For this object, no deformation is required, yet it puts it in there... and arbitrarily at that.
I tried with the new flatten quilt tool..but still it does not flatten the complete surface.
I thought it would be able to handle that.
just enable "new_flatten_quilt" in config.pro
Hah! New Creo 3.0 references are starting to drive me nuts already.
it has trouble with the full surface not matter what you do.
In the previous example, the fact that the geometry is not consistent depending on how it is built is bothersome.
I did figure out why the top edges are not round. It is simply the geometry. But I still haven't found the math that should be driving it. However, it makes a mess of thickened walls just like it does in sheetmetal.
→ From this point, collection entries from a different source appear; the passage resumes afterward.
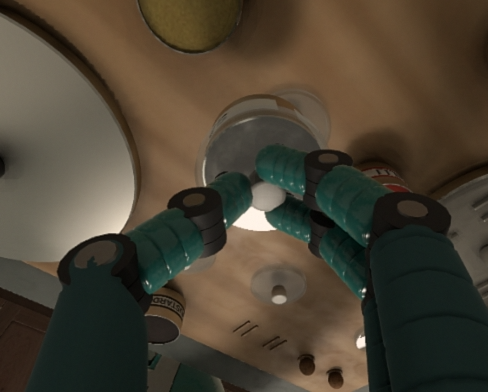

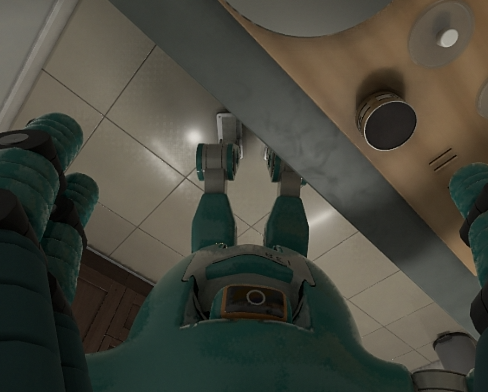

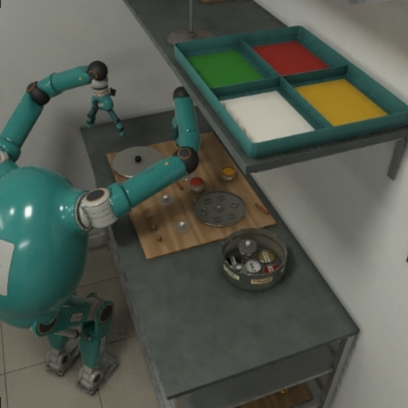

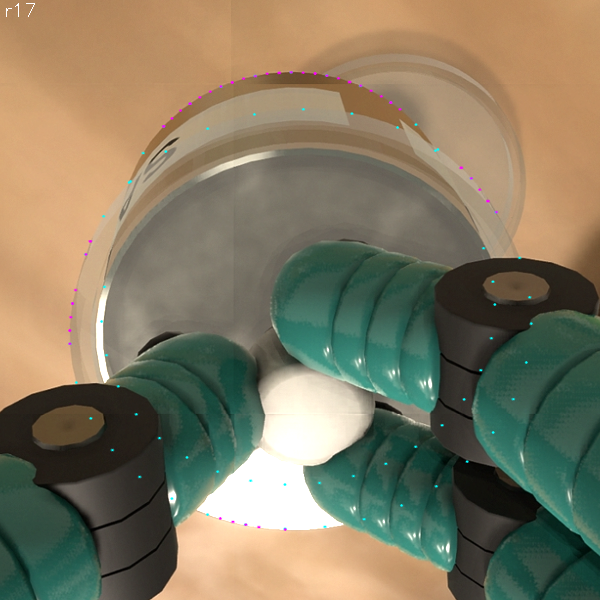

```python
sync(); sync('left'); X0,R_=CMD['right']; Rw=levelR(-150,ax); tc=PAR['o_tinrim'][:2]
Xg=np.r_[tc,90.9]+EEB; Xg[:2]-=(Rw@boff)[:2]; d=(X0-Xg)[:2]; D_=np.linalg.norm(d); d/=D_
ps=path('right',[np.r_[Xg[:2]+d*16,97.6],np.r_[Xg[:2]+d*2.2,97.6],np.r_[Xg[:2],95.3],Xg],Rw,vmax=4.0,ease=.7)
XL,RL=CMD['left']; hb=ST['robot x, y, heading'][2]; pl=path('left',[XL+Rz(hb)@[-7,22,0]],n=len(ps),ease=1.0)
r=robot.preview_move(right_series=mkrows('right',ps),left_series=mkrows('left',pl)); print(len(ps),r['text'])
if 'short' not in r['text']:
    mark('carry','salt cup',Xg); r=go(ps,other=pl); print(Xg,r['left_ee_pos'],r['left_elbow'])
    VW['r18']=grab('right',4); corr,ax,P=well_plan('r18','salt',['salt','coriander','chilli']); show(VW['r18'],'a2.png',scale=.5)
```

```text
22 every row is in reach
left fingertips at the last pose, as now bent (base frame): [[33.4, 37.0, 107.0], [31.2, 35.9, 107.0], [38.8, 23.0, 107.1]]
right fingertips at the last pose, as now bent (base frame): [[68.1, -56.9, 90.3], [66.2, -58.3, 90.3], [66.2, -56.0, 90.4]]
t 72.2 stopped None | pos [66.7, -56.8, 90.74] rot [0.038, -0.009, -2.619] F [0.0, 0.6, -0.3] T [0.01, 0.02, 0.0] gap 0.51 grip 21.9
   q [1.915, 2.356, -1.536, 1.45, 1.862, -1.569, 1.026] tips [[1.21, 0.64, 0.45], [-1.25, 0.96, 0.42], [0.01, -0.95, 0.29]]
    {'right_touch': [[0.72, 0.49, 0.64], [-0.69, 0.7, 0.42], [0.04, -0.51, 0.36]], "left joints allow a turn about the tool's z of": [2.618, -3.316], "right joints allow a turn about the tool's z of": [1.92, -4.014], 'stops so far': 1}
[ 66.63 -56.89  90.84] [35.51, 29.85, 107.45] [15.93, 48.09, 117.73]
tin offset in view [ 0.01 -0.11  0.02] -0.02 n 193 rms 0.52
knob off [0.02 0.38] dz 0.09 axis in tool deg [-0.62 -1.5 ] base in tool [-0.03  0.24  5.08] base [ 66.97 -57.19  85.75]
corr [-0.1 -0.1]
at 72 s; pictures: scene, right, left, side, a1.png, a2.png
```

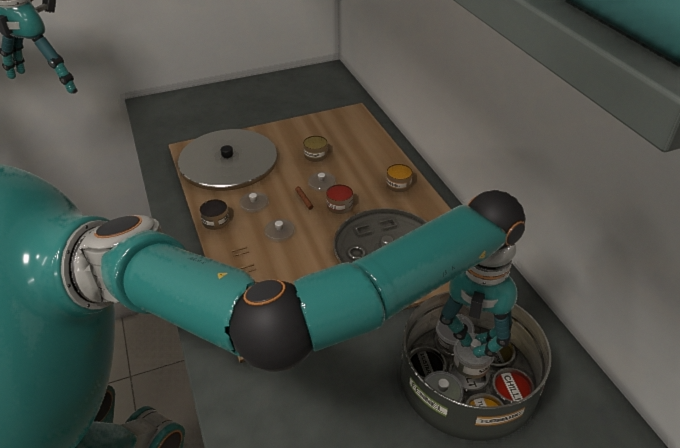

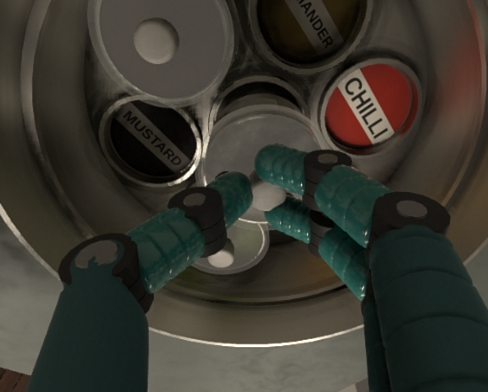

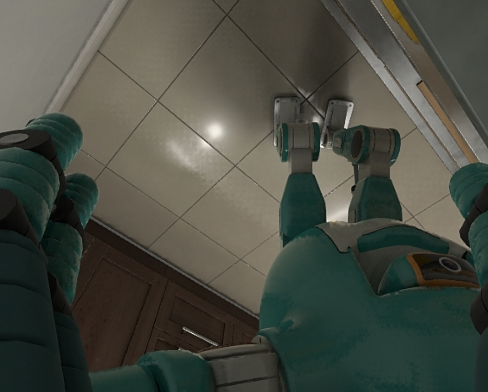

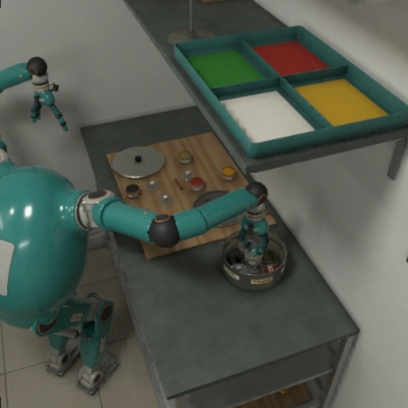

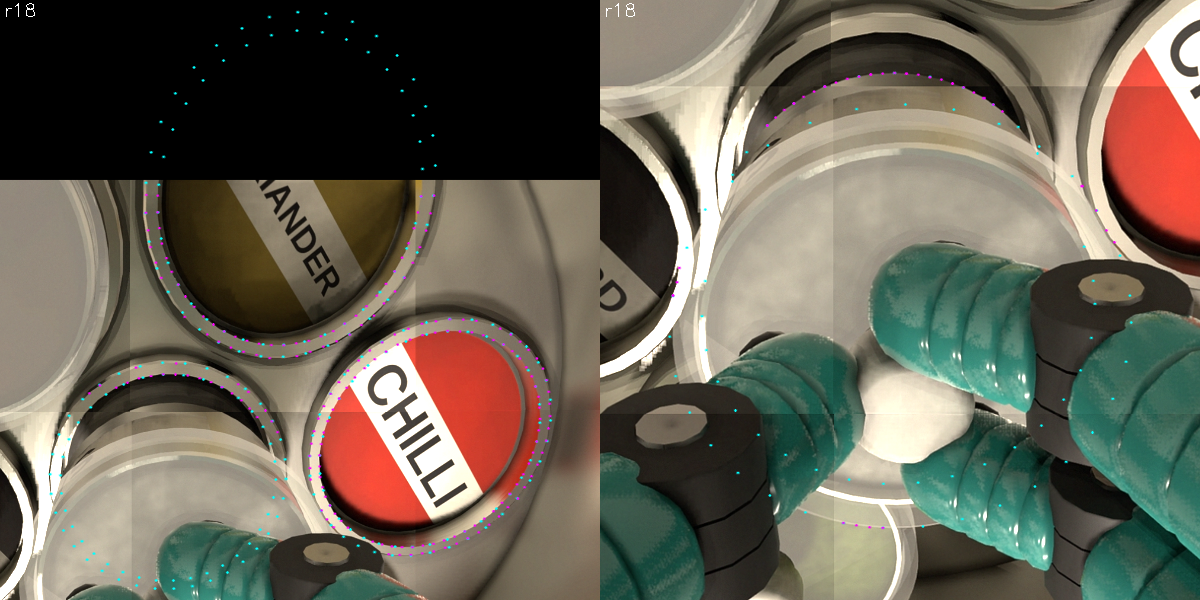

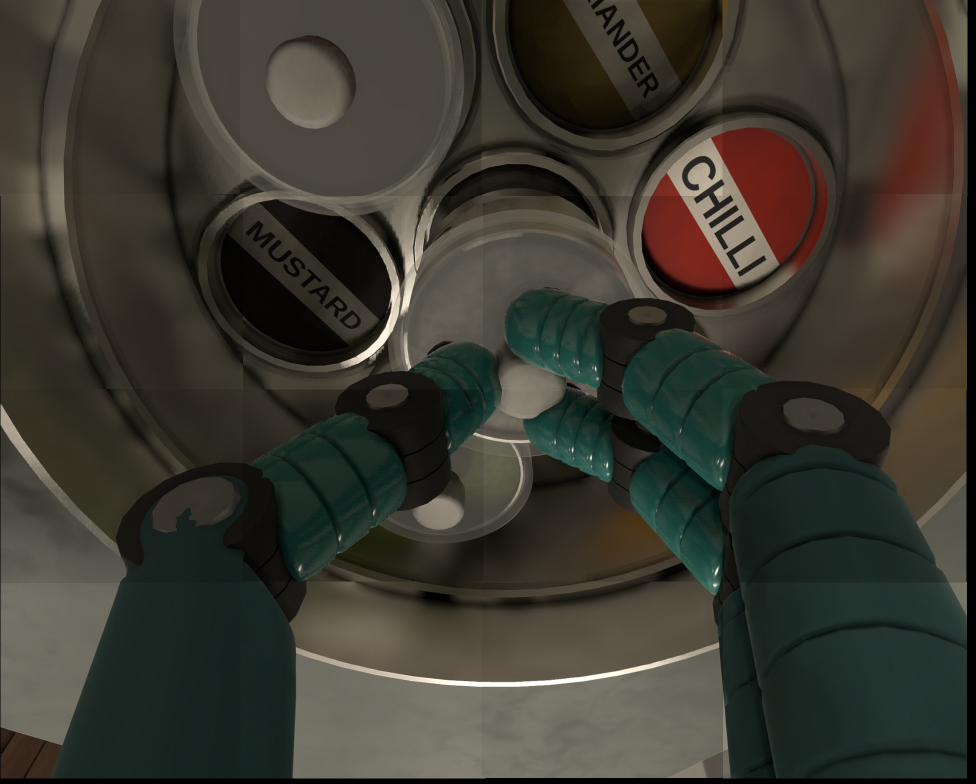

Mirror is working fine with the flatten quilt. You can even drive a flatten-quilt deformation (re-form) with features on the mirrored flatten feature.
What exactly are you trying to accomplish?
it will basically be a section of sheetmetal assembly to be used to fill spices in pouches.
i would need the development to cut the shape on the sheetmetal.
one more different result i guess..have a look..if you have time.
I see... then yes, the sheetmetal version will probably work best for you.
I cannot seem to modify the 2 flatten quilts in my Creo 2.0 as you have them defined.
Is this a Creo 3.0 file or WF5/Elements Pro? It opens in Creo 2.0.
I have noticed that flatten quilt builds a "plane" from the edge at or near the point used in the flatten quilt. If it is a good straight edge, it does pretty well. In the case of the fill/boundary blends, however, it takes some serious liberties with the tangent merge along the two surfaces.
Have you considered just forming a round tube with a square die
The attached file is working pretty well. Is the same as the previous with the garbage removed and to re-forming.
initially i made it in creo elements/pro 5.0..but the latest one i uploaded is in creo 2.0.
i do not have creo 3.0...they stopped our maintenance mid-way..how cruel is that.
So where is this new_flatten_quilt option?
Seriously, that last file just locked me out of doing anything with those two features.
in the add option just enter "new_flatten_quilt" the ok option will be activated. this is in creo 2.0
You must have a style option or something... I get nothing
you have to add it in the config.pro.
its a hidden option
Okay, finally got it to go to the new UI (was missing the YES/NO). Not impressed!
Okay, this fails miserably with fills and merged boundary blends in the corners.
I can get a consistent flat state with 1/2 the part when the original was made with the boundary blend using control points as a single object. It is very tedious entering those points and it fails every time I enter the last pair.
hate to say this..but it was a piece of cake on CATIA.
the boundary blend and the flatten both of them.
and CATIA was able to flatten the complete quilt..
PTC should really look at some of these saga challenges we come up with.
Including recording the time it takes an engineer to actually do the challenge, and not find some obscure work-around or tell us that this is not how -anyone- would ever do -anything-.
Finally got it using a two-stage flatten process. I thought I had it in one, but it left a triangle behind. For some reason, it doesn't recognize the split surface and maintain the rest as a single quilt.
I turned off the hidden flatten quilt UI so others can use this without it enabled.
PTC is like an Indian goverment office..they will only work if a lot of pressure is put on them..in this case a big customer asks them to put in some functionality..otherwise you have to do with what you have been given
Of course, after the mirrored group, you can flatten each half and merge them.
But most importantly, the feature creation method creates a reliable result apparently with very little distortion.
The edge is still 220 and the arc length is within .001 of the original.
And it works well flatten-quilt deformation if you needed to add something in the flat state.